The main difference between the professionals and amateurs in this study was their dedication to learning. The professionals generally used a larger variety of learning artefacts and had a more active approach towards their own learning process. They were also better at imagination and alignment. When introduced to new learning resources, it was common for them to start as a peripheral participant. Most of the informants had experience reading the online poker forums; however, the threshold for contributing to writing about poker was high. Therefore, several of the amateurs maintained a position solely as observers. The amateurs prioritized engagement (playing), whereas the professionals also prioritized more imaginative processes such as deconstructing the game through simulation and statistical artefacts. According to Lave and Wenger (1991), a participant needs acknowledgment from experienced members in order to incorporate the values of the practice community and to identify as a central member.
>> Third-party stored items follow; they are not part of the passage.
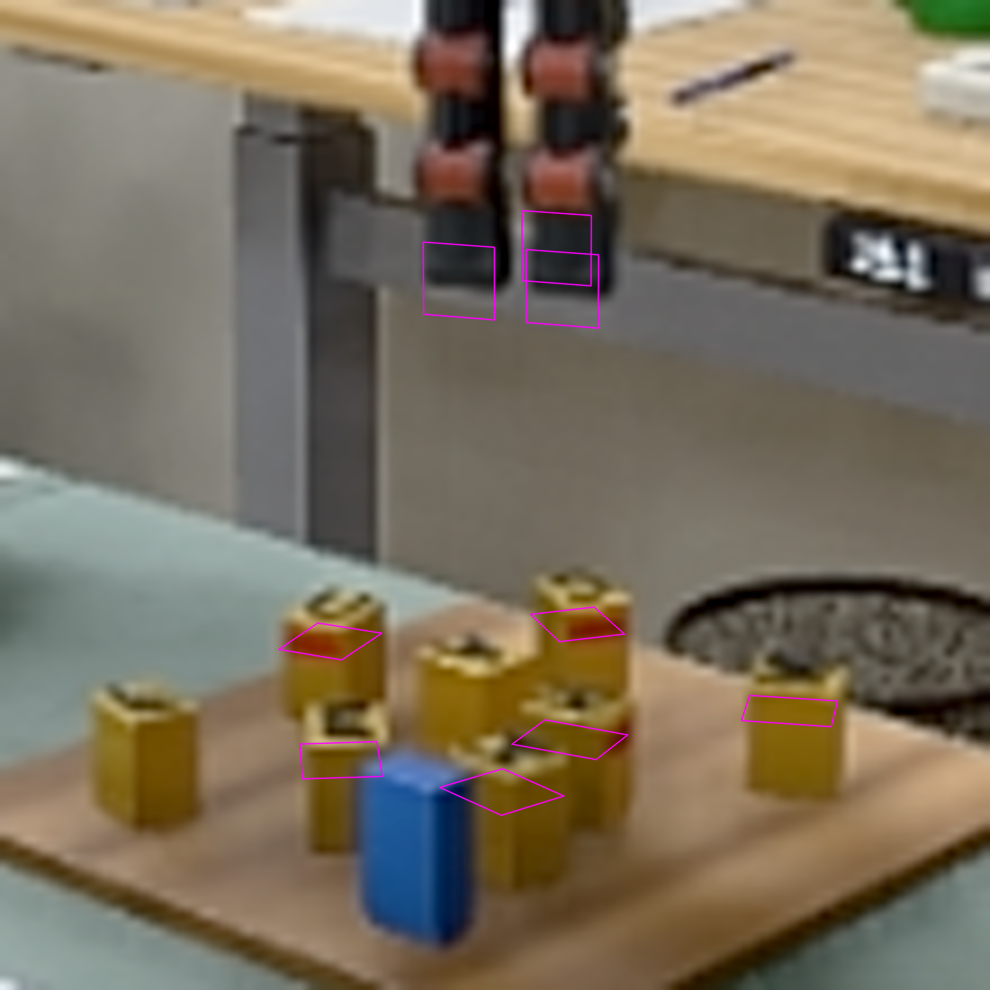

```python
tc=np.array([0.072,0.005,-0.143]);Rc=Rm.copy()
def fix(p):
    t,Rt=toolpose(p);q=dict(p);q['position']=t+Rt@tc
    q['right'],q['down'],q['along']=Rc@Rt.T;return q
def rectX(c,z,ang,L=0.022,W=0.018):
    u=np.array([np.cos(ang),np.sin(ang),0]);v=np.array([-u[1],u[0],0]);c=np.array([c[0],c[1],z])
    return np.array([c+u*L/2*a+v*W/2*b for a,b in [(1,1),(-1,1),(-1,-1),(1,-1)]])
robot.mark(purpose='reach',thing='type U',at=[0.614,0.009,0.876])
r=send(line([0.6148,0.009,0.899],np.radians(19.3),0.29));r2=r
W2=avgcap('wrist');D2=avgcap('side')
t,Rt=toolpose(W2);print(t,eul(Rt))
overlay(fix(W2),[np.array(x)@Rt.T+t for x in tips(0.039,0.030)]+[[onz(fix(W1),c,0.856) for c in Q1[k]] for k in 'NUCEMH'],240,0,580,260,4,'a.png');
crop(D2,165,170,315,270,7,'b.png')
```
The highest level of the learning pyramid was to become confident in selling learning artefacts and in successfully providing personal guidance to other players. Only a few of the most successful players in this study had provided personal coaching or produced coaching videos.
O’Leary and Carroll (2013) have argued that online poker has revolutionized the game and that research has failed to acknowledge how much online poker has affected live poker. This study elaborates on some of these claims, although the focus is primarily on the players’ learning processes and how technology provides new learning opportunities. I argue that one of the main differences between poker today and that of 20 years ago is all the new artefacts available that contribute to shaping the learning. The main contribution of the artefacts is to give the learner more information than was available before the artefacts were created. The hole cameras used in poker programs on television are clear examples of this. In the preface of his book Poker Faces, Hayano (1982) wrote, “But poker, even at the highest competitive level, is not a spectator sport. The real action of poker is concealed” (p. x). Although Hayano’s statements were accurate when he wrote the book, today many would object to those claims.
In 2003, Travel Channel’s coverage of the World Poker Tour became the network’s most viewed program, and ESPN’s coverage of World Series of Poker in 2003 is claimed to be one of the reasons for the poker boom. The aims of these programs were to present poker as a sport and to give television viewers access to the players’ decision processes (Schuck, 2010). This coverage shows the power of an artefact in providing previously concealed information.
Browne (1989) argued that the best way to learn poker is by learning from winners. However, he concluded that finding winners who were willing to teach was difficult. The Internet makes both finding experts and having discussions with learning partners a lot easier. Poker forums offer an opportunity to collaborate with strangers who you are not competing against on a regular basis and to purchase personal coaching, or coaching videos, from famous poker authorities. Hand histories are another artefact that provides valuable information for the players and their potential learning partner because they offer detailed and accurate information that could be difficult to remember if the hand had been played live. When using a poker tracker, this information is stored in a database that offers information suitable for statistical analysis and deconstruction of the strategies, which would have been more or less impossible to conduct without these programs (Siler, 2010). Trackers also simplify learning with a mediating assistant and apprenticeship learning (personal coaching). All of these learning tools are artefacts that shape the way that people learn and eventually shape how poker is played.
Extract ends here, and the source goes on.